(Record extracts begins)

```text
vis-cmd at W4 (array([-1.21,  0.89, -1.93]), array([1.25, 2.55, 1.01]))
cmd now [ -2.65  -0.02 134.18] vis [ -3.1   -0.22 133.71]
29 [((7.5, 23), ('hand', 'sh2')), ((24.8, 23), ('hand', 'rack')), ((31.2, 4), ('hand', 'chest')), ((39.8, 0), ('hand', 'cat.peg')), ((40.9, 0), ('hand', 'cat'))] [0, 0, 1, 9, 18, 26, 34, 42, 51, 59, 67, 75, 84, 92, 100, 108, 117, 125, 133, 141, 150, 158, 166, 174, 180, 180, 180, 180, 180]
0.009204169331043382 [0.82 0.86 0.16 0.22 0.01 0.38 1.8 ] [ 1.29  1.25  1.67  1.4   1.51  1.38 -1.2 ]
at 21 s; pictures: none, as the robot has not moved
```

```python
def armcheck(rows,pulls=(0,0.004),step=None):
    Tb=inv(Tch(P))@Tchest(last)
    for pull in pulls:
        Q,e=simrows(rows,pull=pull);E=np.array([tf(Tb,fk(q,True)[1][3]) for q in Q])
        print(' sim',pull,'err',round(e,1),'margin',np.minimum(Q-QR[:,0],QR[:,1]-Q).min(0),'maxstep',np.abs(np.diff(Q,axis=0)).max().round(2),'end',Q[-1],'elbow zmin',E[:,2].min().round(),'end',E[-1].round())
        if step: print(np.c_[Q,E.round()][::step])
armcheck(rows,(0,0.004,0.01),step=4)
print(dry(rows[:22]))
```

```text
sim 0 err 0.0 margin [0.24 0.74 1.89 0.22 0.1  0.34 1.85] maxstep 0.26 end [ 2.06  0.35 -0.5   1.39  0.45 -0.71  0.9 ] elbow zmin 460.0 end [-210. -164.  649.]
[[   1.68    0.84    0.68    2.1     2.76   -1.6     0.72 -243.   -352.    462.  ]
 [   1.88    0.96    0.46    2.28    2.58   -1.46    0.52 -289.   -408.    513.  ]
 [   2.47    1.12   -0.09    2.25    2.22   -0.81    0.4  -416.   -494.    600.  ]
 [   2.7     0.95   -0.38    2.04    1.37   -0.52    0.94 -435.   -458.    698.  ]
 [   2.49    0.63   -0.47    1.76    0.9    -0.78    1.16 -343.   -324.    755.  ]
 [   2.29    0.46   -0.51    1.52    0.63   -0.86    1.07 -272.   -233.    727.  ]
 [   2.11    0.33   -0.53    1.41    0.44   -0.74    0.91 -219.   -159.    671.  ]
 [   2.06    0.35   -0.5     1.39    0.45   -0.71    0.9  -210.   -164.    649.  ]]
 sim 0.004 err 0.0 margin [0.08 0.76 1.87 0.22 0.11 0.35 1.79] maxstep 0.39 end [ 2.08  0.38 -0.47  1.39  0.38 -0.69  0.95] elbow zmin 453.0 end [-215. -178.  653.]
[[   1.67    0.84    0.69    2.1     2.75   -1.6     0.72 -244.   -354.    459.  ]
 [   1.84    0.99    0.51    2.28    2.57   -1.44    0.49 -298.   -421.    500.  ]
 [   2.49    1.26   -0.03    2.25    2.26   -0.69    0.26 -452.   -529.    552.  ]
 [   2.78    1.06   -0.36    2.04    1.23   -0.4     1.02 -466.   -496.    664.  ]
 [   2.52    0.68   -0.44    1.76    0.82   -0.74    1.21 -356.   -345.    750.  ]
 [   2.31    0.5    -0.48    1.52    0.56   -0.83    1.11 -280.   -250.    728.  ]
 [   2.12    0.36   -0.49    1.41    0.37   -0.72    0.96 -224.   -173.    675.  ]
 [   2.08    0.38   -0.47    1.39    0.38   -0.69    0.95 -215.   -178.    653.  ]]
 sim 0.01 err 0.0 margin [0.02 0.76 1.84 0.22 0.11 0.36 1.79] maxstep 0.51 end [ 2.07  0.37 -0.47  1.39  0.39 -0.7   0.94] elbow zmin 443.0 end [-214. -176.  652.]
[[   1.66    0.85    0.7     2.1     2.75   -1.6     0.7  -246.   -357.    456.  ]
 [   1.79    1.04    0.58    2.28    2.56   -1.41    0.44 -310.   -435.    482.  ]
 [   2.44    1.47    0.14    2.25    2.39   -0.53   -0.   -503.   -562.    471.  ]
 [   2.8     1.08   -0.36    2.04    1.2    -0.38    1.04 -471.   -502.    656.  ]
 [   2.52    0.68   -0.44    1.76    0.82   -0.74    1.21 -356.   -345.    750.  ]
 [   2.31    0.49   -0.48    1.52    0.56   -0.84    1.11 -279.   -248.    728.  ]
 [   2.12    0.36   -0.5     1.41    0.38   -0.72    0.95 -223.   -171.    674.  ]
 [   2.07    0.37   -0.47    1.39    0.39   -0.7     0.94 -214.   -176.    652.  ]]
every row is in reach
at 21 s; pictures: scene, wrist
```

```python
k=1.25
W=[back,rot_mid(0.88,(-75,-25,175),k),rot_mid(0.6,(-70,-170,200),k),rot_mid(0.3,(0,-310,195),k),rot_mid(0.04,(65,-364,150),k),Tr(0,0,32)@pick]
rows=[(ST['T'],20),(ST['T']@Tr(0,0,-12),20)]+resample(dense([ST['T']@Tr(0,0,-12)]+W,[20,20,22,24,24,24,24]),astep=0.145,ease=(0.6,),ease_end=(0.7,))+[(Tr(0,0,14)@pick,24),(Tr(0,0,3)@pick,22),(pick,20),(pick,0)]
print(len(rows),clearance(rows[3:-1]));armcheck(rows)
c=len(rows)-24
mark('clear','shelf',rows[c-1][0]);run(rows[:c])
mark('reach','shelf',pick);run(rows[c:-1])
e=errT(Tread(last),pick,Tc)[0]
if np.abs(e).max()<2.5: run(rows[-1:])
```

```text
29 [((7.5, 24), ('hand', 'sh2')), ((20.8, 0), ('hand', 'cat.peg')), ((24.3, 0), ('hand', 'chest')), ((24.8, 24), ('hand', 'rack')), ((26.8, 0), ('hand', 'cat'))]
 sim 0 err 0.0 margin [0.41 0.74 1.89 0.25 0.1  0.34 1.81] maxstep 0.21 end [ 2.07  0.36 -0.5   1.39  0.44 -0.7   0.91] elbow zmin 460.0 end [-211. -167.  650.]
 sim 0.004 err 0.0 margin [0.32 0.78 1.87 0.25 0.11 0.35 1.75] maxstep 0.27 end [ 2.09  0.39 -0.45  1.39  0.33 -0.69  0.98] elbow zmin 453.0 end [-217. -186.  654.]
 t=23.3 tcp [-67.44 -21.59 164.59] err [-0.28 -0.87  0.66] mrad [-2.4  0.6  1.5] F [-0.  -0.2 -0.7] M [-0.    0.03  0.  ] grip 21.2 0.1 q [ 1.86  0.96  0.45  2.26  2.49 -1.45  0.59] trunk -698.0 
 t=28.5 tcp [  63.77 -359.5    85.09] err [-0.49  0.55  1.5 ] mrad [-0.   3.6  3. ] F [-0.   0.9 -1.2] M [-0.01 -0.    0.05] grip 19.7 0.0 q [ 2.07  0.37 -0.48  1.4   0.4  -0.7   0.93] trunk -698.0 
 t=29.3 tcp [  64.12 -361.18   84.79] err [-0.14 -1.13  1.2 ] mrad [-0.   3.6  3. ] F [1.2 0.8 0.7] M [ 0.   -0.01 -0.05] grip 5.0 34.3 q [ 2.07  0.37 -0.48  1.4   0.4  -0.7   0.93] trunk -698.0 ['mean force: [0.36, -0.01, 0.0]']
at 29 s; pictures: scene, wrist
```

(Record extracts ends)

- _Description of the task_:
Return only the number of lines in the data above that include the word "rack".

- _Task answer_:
2